Family Game Night: King of Tokyo

For this week’s family game night suggestion, I’m once again turning the blog over to my husband, our resident game designer and expert.

family game night king of tokyo

Family Game Night #32: King of Tokyo

What kid wouldn’t love to rampage around as King Kong or Godzilla? King of Tokyo allows you to do just that, refreshing Yahtzee-style dice rolling in an exciting new way. The game works for children as young as five as well as with adult gamers.

How to Play King of Tokyo

Players chose a giant monster, alien, or robot to compete in a king-of-the-hill type contest. It doesn’t matter which character you choose, as they are all the same as far as gameplay goes; however, some expansions do add special powers to the monsters.

On a turn, the active player rolls six custom dice. Each die features: 1, 2, 3 (points), heart (healing), lightning bolt (energy, used as money), and claw (attack). As in Yahtzee, players roll the dice up to three times, with players rerolling only the dice they did not want to keep.

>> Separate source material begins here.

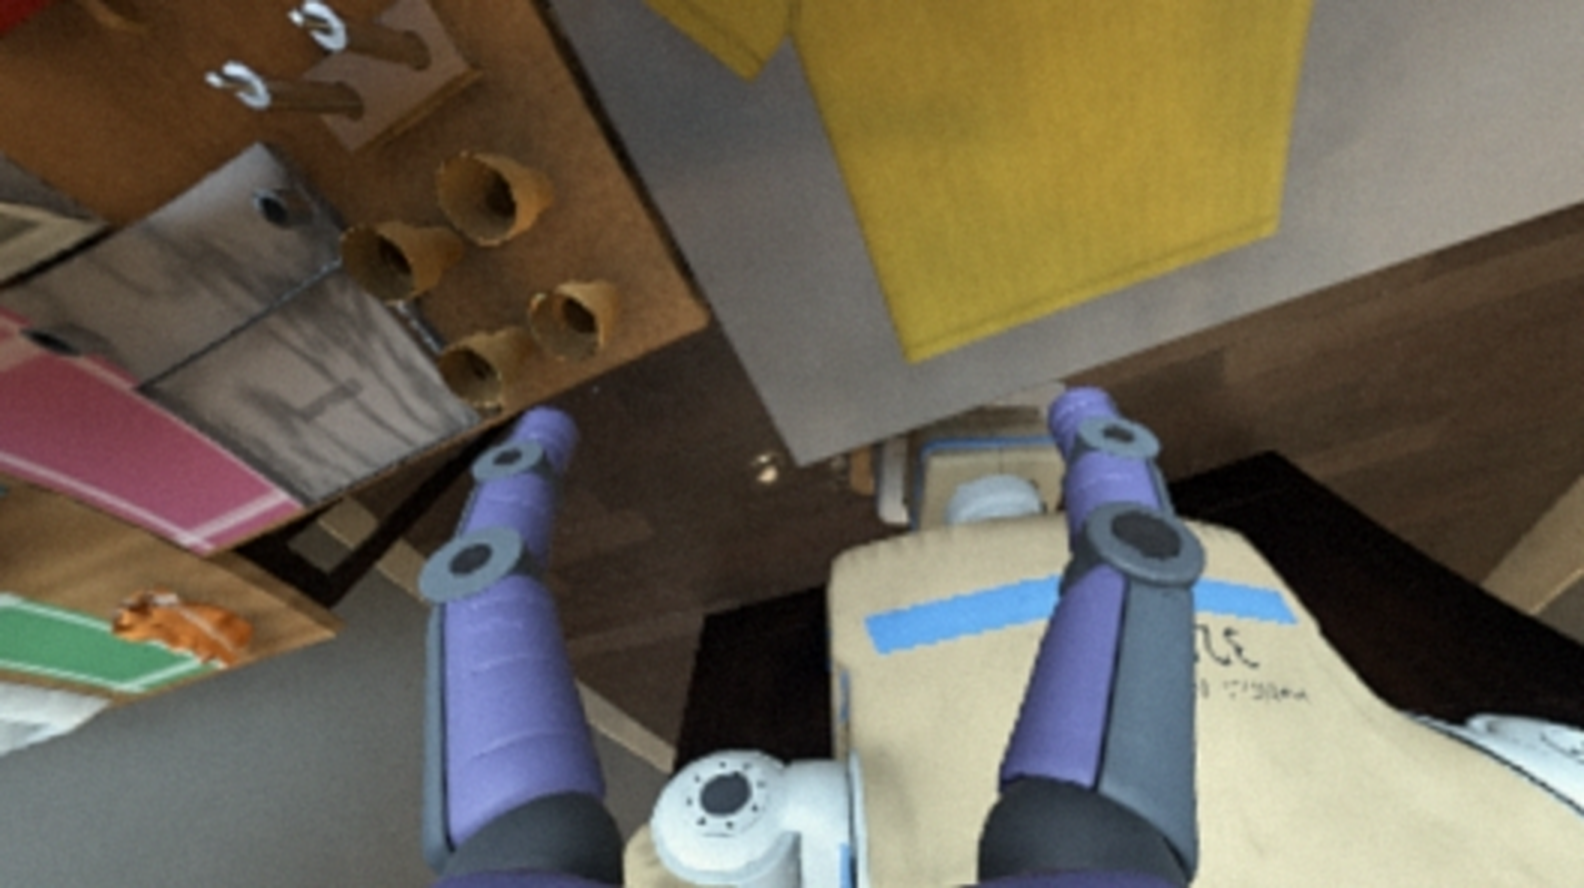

After the last roll, all rolls are locked in. The player may then take a number of actions based on the dice results.

Rolls of matching numbers give you 1, 2, or 3 points. Hearts allow you to heal. Lightning bolts let you collect energy cubes and buy upgrade cards with special abilities. Claws let you attack the other players: if you are not in Tokyo, you attack the player in Tokyo; if you’re in Tokyo, you cause damage to all the other players.

The player in Tokyo who is attacked may choose to stay in Tokyo and possibly earn extra points, or leave Tokyo and work on healing up (healing is not allowed inside Tokyo).

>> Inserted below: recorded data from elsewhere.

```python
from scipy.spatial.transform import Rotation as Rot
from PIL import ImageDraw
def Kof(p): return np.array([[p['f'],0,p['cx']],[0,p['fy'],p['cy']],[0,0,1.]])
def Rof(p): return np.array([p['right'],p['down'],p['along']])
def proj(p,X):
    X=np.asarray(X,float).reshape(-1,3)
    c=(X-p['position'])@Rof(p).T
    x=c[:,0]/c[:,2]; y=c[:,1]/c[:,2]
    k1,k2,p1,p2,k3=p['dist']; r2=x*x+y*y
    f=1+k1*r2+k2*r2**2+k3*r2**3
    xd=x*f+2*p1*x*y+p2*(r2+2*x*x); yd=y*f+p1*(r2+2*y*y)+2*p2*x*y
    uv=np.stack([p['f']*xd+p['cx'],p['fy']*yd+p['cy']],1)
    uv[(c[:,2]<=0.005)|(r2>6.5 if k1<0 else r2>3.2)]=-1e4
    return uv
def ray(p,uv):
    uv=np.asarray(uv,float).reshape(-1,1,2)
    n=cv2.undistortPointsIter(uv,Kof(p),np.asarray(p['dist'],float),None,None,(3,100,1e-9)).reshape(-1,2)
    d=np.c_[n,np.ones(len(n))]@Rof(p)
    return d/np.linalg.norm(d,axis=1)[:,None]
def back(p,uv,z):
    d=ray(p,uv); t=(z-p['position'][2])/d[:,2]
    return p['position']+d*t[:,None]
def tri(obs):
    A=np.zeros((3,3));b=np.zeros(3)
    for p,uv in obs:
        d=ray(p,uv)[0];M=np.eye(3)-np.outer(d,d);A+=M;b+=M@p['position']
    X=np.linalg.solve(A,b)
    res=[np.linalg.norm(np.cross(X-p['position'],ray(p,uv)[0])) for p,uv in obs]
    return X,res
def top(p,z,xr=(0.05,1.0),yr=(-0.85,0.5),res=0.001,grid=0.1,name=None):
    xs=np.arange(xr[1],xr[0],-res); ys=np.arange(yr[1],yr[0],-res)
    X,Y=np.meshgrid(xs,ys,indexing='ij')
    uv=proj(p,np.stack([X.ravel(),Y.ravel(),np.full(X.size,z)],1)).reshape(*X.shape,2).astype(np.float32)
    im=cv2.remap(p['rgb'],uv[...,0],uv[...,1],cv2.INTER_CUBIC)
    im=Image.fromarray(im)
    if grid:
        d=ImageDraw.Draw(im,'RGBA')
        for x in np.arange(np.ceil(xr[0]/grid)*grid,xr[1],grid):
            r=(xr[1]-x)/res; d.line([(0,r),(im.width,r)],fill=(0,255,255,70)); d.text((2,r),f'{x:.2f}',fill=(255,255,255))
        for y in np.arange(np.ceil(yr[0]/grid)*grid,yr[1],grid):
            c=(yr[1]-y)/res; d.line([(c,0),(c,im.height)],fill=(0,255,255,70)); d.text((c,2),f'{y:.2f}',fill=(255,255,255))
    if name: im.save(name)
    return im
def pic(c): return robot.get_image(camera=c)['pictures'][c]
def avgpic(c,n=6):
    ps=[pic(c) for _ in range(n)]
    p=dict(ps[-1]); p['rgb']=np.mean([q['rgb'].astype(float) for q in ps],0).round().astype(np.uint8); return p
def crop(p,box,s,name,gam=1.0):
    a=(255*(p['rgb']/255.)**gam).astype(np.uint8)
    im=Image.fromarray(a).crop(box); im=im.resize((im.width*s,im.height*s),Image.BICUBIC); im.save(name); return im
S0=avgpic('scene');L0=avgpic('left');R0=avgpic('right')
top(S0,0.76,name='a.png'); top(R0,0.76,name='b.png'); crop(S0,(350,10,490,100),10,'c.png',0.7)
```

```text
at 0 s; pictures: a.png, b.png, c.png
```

The real fun of this game, besides destroying your fellow monsters, is figuring out just how big of a risk to take. Will you survive until your next turn? Will you be able to focus on points instead of attacking?

Winning King of Tokyo

The goal is to be the last monster standing (everyone starts with 10 life points), or be the first to reach 20 points.

As with many dice games, luck is a big factor—but this doesn’t usually feel terribly unfair. There are ways to mitigate the luck of the dice.

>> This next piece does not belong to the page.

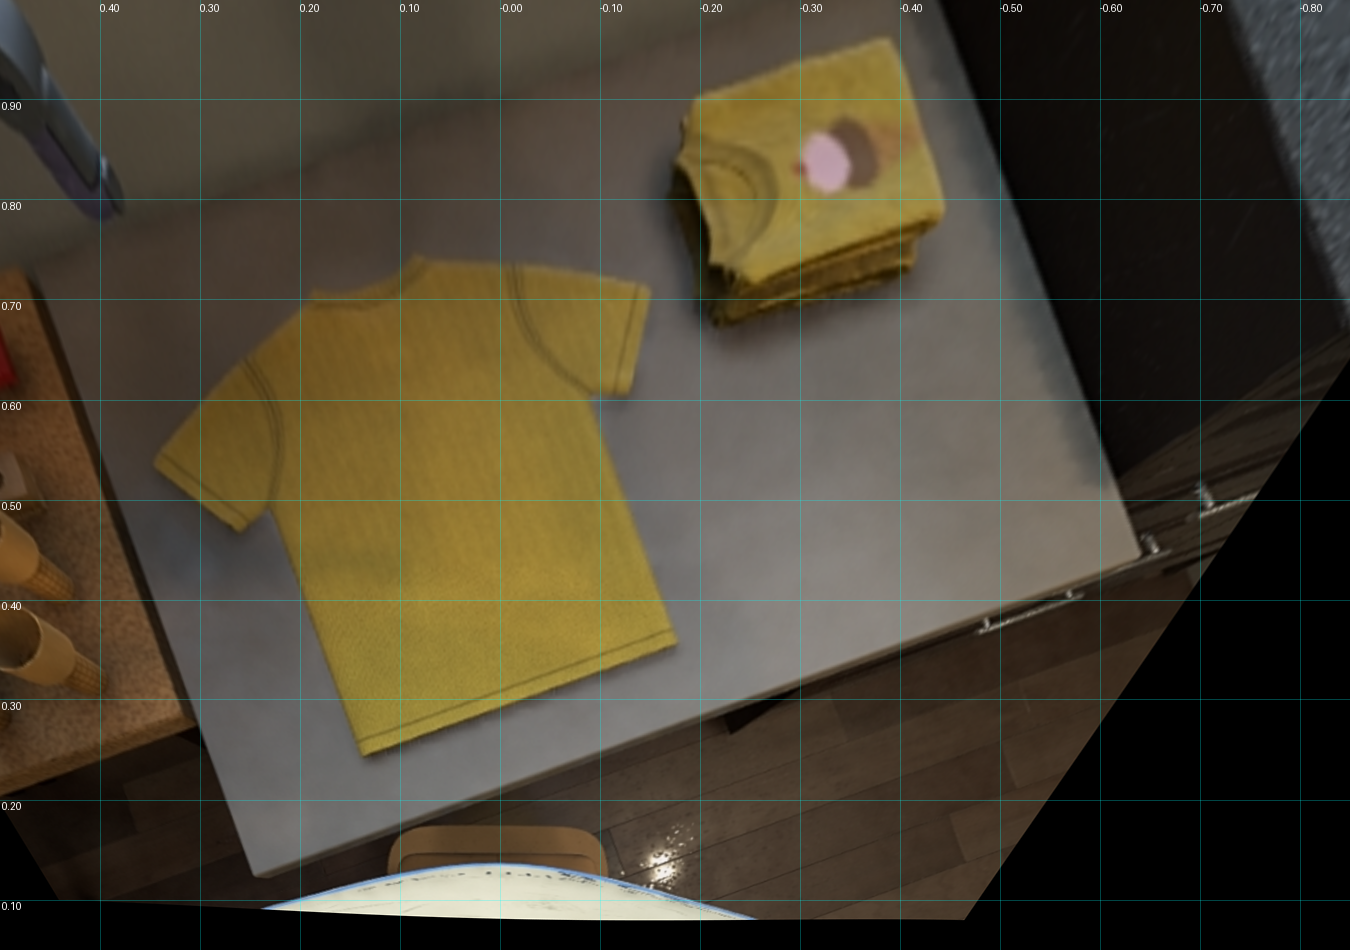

One of the only possible downsides for some is that players may be eliminated from the game. This can happen with 15-20 minutes of the game remaining. Because of this negative, modern games generally steer clear of this approach to game design.

However, the game is usually quick enough that getting eliminated is not a big deal. In most games, players will be out of the action less than five minutes while the game concludes.
king of tokyo characters

Variations to King of Tokyo

Iello, the game’s publisher, recently released an updated version of the game, containing the coveted Space Penguin. In addition, there are also many promos and mini-expansions plus a stand-alone sequel called King of New York. If you don’t mind a little friendly mayhem and destruction, King of Tokyo might just be your family’s new go-to board game.

Summary of King of Tokyo

Number of Players: 2-6

Recommended Ages: 8+ (we’ve played with younger)

Reading Required: Yes

King of Tokyo can be played in less than an hour and usually in less than 45 minutes. It’s always a popular choice at camps and family reunions. The components are well-constructed and fun to use, and kids really dig the theme.

The only problem with King of Tokyo is that your kids will want to play it all the time!